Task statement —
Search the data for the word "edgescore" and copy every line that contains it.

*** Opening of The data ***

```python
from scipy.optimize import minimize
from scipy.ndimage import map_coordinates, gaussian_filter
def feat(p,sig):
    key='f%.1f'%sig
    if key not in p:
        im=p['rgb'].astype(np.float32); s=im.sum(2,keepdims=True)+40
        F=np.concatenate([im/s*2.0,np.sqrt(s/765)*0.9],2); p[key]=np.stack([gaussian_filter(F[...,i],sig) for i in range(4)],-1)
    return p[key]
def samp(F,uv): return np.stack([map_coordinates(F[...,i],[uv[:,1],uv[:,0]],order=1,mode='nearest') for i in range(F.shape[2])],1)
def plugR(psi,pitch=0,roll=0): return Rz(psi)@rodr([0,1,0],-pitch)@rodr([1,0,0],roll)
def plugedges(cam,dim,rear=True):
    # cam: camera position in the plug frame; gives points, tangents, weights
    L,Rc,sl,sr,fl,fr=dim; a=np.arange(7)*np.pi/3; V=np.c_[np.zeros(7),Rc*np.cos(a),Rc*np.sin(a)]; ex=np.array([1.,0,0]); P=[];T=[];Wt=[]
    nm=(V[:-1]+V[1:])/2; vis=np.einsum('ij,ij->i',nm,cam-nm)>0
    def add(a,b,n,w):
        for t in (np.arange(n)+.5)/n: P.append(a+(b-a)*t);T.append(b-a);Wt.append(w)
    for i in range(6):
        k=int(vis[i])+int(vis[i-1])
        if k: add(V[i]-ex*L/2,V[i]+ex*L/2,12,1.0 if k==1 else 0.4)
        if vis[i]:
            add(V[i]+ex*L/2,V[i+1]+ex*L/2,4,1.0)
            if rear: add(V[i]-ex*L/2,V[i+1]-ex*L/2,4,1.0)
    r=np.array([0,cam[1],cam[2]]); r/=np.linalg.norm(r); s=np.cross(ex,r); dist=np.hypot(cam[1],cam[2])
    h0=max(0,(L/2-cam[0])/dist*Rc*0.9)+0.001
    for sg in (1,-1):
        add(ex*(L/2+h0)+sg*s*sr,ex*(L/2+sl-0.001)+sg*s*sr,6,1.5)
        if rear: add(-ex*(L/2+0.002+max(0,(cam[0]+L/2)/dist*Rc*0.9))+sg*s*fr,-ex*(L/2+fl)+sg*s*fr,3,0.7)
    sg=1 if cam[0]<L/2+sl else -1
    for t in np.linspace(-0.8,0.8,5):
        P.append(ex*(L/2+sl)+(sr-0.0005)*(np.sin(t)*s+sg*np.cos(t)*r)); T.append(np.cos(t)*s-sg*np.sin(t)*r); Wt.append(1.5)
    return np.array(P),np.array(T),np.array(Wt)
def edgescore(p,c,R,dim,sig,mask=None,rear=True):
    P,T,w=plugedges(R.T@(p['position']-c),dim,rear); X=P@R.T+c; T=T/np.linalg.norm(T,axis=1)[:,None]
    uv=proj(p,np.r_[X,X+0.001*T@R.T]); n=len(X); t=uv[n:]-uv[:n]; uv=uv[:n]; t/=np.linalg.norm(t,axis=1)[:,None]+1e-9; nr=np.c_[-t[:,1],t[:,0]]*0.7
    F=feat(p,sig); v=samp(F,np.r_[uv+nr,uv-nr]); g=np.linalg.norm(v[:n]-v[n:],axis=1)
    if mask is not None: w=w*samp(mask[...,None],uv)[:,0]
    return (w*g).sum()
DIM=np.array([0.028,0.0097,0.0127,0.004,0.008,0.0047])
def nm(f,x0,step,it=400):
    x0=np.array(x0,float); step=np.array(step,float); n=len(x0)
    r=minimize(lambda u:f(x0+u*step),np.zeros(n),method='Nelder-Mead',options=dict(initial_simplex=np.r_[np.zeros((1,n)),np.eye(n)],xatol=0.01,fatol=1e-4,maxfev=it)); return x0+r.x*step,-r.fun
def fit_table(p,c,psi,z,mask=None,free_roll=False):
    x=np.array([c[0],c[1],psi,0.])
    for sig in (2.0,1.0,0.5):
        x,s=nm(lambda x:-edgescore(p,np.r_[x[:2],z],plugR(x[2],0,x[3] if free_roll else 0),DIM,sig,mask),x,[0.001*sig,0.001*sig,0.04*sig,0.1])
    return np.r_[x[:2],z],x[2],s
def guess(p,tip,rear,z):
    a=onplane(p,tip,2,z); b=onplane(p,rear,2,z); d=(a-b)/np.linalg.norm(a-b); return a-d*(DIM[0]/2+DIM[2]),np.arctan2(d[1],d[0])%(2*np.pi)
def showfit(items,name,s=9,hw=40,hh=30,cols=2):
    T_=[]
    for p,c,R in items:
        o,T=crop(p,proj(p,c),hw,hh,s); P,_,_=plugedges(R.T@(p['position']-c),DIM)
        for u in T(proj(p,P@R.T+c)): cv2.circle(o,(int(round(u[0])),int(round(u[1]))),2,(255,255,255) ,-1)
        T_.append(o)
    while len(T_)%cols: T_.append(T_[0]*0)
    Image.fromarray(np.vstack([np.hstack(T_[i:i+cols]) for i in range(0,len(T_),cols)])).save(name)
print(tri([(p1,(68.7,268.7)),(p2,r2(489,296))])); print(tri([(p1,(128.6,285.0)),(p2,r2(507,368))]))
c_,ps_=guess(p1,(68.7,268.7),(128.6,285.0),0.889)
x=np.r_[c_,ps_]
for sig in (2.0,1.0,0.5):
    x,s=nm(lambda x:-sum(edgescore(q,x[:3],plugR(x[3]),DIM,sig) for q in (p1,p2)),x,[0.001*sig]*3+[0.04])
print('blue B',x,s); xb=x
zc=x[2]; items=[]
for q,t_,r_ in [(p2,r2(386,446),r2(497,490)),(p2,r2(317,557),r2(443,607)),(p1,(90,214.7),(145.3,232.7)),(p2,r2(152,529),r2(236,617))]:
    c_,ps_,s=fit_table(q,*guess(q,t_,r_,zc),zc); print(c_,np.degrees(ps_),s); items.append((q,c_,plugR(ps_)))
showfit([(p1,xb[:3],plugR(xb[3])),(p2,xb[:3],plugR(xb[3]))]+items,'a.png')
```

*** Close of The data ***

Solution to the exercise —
def edgescore(p,c,R,dim,sig,mask=None,rear=True):
        x,s=nm(lambda x:-edgescore(p,np.r_[x[:2],z],plugR(x[2],0,x[3] if free_roll else 0),DIM,sig,mask),x,[0.001*sig,0.001*sig,0.04*sig,0.1])
    x,s=nm(lambda x:-sum(edgescore(q,x[:3],plugR(x[3]),DIM,sig) for q in (p1,p2)),x,[0.001*sig]*3+[0.04])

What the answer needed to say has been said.